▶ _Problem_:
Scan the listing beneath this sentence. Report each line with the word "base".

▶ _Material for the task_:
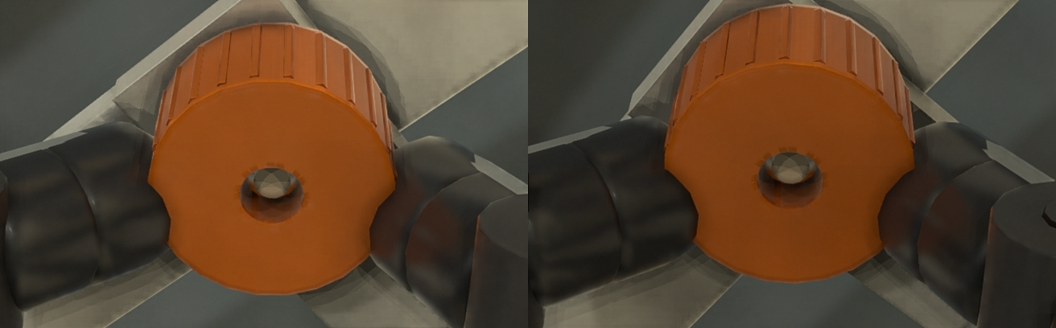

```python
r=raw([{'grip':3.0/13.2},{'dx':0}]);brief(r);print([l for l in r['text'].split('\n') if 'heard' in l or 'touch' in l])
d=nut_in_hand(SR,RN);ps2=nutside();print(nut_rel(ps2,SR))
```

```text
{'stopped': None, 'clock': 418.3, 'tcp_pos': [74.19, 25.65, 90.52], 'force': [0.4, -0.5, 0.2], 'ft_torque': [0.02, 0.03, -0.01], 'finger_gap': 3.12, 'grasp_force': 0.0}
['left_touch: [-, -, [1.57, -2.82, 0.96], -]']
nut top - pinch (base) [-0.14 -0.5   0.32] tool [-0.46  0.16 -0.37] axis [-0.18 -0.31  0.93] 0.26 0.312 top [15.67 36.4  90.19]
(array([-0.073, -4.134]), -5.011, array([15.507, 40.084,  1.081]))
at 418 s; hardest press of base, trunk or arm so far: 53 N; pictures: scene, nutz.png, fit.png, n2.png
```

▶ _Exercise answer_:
nut top - pinch (base) [-0.14 -0.5   0.32] tool [-0.46  0.16 -0.37] axis [-0.18 -0.31  0.93] 0.26 0.312 top [15.67 36.4  90.19]
at 418 s; hardest press of base, trunk or arm so far: 53 N; pictures: scene, nutz.png, fit.png, n2.png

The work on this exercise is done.